I grinned at the landscape, which was sharply inclining toward the vertical. We were climbing a mountain—how could a horse ever pull a carriage up a slope like this? "Is this the established theology of Skyrim?"
"No, this is just my summing matters up as I see them. But believe me, the more I see of Nirn and the more I learn about the gods, the more I'm convinced that I'm more right than a lot of scholars and philosophers out there." Eryka replied.
"And so you're thinking that the Maker, our Maker from my world, is the child who took his conkers and went home because the other children were picking on him?" I asked.
"There's always one in every group, isn't there?" she countered. "Anyhow, that's how he's been acting, hasn't he?"
"I think," I said, feeling my face stretch out in an even bigger grin which could no more be stopped than the tides, "I think… that's the best thing I've ever heard in my life."

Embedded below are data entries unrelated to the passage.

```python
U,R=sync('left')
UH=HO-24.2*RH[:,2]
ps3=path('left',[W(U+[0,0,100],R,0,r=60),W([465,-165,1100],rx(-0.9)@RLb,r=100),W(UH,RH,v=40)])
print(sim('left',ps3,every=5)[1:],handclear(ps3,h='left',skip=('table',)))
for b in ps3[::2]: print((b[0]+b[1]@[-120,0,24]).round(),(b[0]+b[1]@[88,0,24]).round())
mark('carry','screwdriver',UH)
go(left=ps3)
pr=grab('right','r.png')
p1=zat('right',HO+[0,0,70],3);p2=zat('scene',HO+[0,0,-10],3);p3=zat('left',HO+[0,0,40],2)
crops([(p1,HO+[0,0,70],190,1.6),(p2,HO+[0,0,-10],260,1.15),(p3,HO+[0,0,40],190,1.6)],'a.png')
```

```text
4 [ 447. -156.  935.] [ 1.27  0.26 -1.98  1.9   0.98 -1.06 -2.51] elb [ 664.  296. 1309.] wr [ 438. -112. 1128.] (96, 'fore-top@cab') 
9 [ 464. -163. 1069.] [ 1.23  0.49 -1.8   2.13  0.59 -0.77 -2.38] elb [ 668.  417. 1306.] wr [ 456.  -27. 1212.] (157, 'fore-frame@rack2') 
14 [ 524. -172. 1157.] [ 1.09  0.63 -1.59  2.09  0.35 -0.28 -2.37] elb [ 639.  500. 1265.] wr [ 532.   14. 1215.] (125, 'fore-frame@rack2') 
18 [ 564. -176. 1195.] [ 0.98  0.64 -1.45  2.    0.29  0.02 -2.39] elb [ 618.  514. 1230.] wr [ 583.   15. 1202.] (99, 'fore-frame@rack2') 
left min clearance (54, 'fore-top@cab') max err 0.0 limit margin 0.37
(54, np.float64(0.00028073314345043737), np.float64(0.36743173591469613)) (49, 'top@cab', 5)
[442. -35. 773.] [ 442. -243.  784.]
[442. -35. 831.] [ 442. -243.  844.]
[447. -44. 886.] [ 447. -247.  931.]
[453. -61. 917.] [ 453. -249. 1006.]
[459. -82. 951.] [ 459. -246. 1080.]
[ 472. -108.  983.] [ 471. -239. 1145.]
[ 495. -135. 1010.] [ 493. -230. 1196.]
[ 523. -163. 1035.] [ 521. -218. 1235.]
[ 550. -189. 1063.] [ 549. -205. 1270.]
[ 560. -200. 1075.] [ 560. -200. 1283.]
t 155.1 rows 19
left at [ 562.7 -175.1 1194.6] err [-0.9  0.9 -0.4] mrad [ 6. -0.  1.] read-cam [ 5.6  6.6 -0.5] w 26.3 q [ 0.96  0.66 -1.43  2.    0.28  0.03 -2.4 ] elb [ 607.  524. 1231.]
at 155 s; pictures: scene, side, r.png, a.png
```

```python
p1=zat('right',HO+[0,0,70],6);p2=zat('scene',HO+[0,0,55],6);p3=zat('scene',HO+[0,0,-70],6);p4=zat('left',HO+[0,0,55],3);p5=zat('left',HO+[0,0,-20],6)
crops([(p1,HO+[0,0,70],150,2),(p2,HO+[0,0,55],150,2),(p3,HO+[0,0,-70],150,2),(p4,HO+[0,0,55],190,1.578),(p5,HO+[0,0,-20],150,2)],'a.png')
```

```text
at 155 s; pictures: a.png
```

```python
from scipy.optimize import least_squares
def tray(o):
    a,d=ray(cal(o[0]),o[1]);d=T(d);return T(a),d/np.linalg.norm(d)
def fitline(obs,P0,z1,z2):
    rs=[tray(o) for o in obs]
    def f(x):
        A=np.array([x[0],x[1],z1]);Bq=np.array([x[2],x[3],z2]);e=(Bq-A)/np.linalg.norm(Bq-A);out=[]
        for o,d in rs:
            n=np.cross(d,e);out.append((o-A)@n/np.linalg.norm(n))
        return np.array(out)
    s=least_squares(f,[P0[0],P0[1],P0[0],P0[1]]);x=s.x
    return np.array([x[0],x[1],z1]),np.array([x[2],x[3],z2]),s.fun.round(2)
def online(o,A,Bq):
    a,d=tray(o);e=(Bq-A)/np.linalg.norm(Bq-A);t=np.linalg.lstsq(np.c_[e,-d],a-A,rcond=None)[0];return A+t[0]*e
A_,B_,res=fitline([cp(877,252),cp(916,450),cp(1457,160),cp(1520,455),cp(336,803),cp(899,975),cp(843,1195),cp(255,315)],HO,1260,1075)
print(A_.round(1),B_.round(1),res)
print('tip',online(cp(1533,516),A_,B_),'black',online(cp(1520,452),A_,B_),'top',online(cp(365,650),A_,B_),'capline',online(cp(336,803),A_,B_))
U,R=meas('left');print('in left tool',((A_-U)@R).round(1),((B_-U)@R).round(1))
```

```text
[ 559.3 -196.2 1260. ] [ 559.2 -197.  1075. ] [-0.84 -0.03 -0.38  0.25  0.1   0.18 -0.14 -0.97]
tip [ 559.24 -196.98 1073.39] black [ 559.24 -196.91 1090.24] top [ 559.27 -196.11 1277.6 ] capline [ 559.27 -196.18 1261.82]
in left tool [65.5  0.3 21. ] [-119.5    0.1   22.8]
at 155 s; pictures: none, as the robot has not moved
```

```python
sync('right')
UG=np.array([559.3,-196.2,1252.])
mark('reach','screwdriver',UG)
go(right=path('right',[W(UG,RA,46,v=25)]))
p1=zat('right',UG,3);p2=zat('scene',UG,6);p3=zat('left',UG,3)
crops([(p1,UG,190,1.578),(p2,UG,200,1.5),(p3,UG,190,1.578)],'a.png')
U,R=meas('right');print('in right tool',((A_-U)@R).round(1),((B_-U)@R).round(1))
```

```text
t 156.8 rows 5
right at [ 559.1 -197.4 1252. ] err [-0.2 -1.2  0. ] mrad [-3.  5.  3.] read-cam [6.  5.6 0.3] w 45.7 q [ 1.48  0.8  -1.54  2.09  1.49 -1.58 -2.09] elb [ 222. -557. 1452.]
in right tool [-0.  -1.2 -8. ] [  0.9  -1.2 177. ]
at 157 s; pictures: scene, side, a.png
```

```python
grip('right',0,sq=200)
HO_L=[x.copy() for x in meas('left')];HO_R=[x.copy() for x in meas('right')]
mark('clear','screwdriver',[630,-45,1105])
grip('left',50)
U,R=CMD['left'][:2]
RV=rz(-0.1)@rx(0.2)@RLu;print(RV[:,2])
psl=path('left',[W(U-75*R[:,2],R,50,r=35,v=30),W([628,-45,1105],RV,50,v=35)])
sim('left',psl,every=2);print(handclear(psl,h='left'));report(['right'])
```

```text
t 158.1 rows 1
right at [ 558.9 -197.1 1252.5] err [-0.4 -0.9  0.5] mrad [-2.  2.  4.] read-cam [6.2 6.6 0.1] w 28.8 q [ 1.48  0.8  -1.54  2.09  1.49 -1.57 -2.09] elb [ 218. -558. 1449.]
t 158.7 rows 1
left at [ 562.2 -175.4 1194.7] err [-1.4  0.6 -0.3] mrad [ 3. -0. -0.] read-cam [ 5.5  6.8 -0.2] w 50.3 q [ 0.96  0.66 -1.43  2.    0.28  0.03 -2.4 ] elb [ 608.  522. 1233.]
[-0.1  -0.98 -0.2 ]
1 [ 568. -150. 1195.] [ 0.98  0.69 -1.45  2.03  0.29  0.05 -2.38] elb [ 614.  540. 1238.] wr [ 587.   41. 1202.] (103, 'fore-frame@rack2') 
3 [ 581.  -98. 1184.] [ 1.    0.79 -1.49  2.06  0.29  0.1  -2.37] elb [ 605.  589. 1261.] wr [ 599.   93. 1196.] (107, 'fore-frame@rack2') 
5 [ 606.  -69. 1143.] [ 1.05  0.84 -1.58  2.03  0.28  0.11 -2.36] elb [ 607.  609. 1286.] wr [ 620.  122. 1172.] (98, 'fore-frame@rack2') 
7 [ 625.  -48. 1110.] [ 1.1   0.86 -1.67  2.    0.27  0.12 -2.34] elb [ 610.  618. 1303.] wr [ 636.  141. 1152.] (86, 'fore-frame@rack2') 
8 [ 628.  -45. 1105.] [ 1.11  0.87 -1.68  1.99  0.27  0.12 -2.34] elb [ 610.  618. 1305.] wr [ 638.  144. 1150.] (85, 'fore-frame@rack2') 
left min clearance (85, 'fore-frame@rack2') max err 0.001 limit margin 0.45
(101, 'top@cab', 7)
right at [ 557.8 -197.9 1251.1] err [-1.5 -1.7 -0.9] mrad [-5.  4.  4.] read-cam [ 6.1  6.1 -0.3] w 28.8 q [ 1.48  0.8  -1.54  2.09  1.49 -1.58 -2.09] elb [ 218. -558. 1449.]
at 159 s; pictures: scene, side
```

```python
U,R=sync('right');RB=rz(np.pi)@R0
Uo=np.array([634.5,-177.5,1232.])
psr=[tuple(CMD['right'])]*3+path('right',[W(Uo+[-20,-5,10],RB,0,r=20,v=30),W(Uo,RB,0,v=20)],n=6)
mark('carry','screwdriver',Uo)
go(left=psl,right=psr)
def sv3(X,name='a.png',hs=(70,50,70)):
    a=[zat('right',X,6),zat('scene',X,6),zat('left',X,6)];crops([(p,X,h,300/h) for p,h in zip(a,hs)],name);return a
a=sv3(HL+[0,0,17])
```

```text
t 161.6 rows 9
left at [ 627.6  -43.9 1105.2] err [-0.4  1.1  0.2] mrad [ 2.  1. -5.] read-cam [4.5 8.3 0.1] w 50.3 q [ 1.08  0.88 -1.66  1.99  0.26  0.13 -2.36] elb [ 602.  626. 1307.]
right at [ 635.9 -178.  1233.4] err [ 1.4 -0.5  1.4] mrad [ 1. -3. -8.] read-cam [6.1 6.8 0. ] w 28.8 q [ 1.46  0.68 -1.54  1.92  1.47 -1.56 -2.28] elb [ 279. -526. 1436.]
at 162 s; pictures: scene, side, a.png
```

I laughed as I hadn't in a year or more, I simply couldn't help it. Laughter, like yawning, is contagious, so Eryka began laughing with me, and that made it even better. How can I explain what a knot that untied in me? Laughter, true laughter, sends light into dark places. My dark places had been darker by far than the Deep Roads, but no longer. Let's say they were…half a shade lighter. It was a start.
A/N: This was not an auspicious week for writing or replying. However, I want to thank Ceg especially. The lore gets so complicated. And now we're going to get to see Solstheim in the Dragonborn DLC, yay! Yeah, that's Ingun Black-Briar she's referring to. Wouldn't you like to see her start her poisoning spree with her immediate family?